I open the fridge and a postcard slides to the floor. From the brightly lit shelf I take a re-corked bottle of red wine and set it on the counter. I retrieve the card (Greetings from Tulsa!) and pin it back under a magnet.
Up the stairs, in the master bathroom, the laundry closet is full of his things—funky gym shorts, boxer briefs, socks standing up on their own. His workout shirts are already loaded in the drum. I take off my top, drop it in with the shirts, pour detergent over the whole mess and close the lid. Water is rushing over the load before I think about the smell. I fish my blouse out and wash it by hand with her floral scented soap bar, in the sink, using cold water to lift the stain the way my grandmother taught me. I hang the shirt to dry over the towel rod.

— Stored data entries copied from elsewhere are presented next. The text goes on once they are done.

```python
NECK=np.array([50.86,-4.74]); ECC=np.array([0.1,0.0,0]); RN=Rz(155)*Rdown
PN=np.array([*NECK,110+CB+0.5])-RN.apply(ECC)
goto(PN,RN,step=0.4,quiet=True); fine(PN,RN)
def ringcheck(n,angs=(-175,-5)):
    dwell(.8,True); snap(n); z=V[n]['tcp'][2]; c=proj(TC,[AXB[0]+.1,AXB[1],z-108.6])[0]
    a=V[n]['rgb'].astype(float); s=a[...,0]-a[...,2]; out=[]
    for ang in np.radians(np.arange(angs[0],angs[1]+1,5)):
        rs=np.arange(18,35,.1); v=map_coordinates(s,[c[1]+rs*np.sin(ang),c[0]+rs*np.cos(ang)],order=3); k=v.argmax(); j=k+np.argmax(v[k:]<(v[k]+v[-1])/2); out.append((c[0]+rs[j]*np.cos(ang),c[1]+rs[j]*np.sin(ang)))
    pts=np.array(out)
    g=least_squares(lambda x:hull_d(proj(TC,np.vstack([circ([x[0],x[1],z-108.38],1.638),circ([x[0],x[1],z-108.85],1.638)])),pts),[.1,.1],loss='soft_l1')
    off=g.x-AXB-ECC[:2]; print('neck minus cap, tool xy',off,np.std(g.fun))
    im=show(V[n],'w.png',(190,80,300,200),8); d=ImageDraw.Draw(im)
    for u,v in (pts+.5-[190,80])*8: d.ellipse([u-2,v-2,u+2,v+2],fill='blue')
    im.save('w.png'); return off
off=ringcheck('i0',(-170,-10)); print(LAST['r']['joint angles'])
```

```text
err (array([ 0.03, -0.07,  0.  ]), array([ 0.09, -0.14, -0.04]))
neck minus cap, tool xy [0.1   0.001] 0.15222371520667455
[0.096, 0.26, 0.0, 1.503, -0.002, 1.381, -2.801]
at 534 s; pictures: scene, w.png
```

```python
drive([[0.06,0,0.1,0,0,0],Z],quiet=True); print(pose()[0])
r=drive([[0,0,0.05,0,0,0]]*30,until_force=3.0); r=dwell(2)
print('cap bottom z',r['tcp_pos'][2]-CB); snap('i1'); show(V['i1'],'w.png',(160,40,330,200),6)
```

Downstairs I turn the thermostat up instead of putting on a shirt. I open the doors to the stemware cabinet, mesmerized for a moment by the sparkling, winking cups. Glass is so flirtatious—transparent, yet reflective. I pour myself some wine, and the temperature of the glass changes with the liquid, the weight of the cup shifts in my palm. Lovely. That is one of the words she likes. Marvelous is another one.
There’s a showing of Losing Ground at the indie this week, I’ll say later, after our shower, rubbing cream into my calves.
Marvelous, she’ll say. But she won’t go. I’ll sit alone in the theatre beheading gummy children with my teeth.
#
She doesn’t want children, which makes things easier. Children both pay and demand too much attention. If she had children, I’d be the babysitter for her date nights with her husband, time together away from the kids.
Feel free to eat whatever you find, she would say. But there would only be organic juice pouches and sliced apples and gluten free pizza bagels. The liquor would be locked, the real glasses catching dust in topmost shelves. The kids and I, a girl, and a boy, would play board games and kick plushie soccer balls around the house. They’d go to bed after several rounds of picture books, and I’d sit on the couch flipping through premium channels, eyes glazing over until headlights flashed into the living room window. She would pay me in cash and send me home in taxis and feel good about supporting a student in need.
I go back upstairs with the glass in my hand, stand in front of the bathroom mirror, admire the black lacy bra I bought for nights like these. I turn my ass to the mirror, wiggle my pants off like a burlesque maiden. She likes the way I feel—how soft I am, how full. Her husband is as lean and compact as she is, and I imagine their sex, a configuration of acute angles. When we have sex, she grips the sides of my waist and kisses the raised lines around my navel. She kisses all the way down to the smooth brown skin of my inner thighs.
Whenever the front door opens, a chime rings and a robotic voice says, “Front door open.”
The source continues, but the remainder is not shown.